I might have rendered a plainer translation to this, but it is sufficiently plain to suit my purpose as it stands. It is sufficient to know, in this case, that the earth will be smitten with a curse unless there is a welding link of some kind or other between the fathers and the children, upon some subject or other–and behold what is that subject? It is the baptism for the dead. For we without them cannot be made perfect; neither can they without us be made perfect. Neither can they nor we be made perfect without those who have died in the gospel also; for it is necessary in the ushering in of the dispensation of the fulness of times, which dispensation is now beginning to usher in, that a whole and complete and perfect union, and welding together of dispensations, and keys, and powers, and glories should take place, and be revealed from the days of Adam even to the present time. And not only this, but those things which never have been revealed from the foundation of the world, but have been kept hid from the wise and prudent, shall be revealed unto babes and sucklings in this, the dispensation of the fulness of times (Doctrine and Covenants 128:17-18).

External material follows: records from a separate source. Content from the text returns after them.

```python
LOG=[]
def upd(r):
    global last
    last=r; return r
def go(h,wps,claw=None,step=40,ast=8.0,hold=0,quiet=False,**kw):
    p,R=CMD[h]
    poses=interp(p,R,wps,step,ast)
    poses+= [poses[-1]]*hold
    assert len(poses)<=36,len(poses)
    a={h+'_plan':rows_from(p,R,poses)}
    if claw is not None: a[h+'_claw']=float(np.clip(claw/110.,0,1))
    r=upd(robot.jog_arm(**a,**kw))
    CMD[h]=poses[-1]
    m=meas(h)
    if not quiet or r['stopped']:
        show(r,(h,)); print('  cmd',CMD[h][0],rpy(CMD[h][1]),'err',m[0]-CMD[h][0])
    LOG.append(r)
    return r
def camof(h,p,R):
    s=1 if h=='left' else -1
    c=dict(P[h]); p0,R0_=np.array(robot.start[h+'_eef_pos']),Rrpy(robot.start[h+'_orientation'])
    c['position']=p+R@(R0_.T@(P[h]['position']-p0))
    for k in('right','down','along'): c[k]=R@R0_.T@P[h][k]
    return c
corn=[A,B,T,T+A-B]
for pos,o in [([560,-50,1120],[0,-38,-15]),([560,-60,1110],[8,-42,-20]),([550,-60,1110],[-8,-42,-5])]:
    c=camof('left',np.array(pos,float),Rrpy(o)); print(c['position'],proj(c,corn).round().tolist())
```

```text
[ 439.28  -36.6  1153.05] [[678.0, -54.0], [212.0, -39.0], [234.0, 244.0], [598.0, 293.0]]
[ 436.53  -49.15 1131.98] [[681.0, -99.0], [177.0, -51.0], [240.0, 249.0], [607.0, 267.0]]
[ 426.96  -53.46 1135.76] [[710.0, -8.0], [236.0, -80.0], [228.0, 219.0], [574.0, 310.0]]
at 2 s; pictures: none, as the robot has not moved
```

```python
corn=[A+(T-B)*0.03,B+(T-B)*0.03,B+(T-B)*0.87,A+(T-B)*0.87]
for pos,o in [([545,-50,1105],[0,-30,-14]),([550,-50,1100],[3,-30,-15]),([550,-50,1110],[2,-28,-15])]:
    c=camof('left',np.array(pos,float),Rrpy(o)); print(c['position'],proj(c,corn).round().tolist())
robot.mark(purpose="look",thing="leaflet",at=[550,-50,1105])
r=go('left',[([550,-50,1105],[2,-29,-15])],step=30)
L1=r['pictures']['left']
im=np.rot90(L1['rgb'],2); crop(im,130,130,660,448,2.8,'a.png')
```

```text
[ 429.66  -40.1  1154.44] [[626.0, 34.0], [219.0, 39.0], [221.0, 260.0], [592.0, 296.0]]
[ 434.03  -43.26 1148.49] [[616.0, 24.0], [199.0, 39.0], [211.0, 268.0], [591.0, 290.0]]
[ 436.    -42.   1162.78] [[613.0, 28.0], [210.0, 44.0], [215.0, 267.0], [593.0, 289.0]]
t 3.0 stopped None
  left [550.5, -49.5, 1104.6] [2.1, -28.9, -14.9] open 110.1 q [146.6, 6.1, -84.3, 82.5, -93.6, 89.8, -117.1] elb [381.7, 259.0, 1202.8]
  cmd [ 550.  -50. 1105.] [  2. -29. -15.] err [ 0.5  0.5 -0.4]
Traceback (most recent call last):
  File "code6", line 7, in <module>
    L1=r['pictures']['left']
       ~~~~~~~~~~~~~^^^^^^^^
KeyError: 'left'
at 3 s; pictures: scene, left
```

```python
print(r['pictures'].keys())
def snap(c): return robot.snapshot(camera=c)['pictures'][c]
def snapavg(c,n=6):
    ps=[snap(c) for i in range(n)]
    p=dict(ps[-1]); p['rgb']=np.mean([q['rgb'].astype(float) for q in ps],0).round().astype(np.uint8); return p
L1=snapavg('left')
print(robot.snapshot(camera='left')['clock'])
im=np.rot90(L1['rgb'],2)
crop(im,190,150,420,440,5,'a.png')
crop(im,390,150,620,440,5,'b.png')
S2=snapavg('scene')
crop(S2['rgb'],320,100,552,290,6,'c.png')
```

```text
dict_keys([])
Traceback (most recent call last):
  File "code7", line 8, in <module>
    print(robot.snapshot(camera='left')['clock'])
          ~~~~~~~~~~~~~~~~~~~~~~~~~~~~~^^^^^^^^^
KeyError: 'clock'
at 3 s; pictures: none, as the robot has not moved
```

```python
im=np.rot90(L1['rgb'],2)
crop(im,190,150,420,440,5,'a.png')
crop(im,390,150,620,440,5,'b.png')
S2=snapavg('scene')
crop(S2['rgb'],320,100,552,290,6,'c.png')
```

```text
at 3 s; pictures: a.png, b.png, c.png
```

Thus, while ancient temples and modern Mormon temples have some slightly different function, because one was under the Mosaic Law and the other is under the Gospel law, they ultimately center on God, our Heavenly Father, and on Jesus Christ.  Modern temples, like the ancient ones, are sacred spaces where people make covenants with God and where they receive wisdom and great spiritual strength.  The splitting of the veil of the temple, symbolized that Christ’s death is the way to salvation, but as the actions of the Apostles show, it did not lessen early Christian reverence for the temple.  In deed, the New Testament is full of references to the temple.  Then as now, the temple served as a place set apart from the world for worship and for those sacred ordinances which bring us closer to God and Jesus Christ.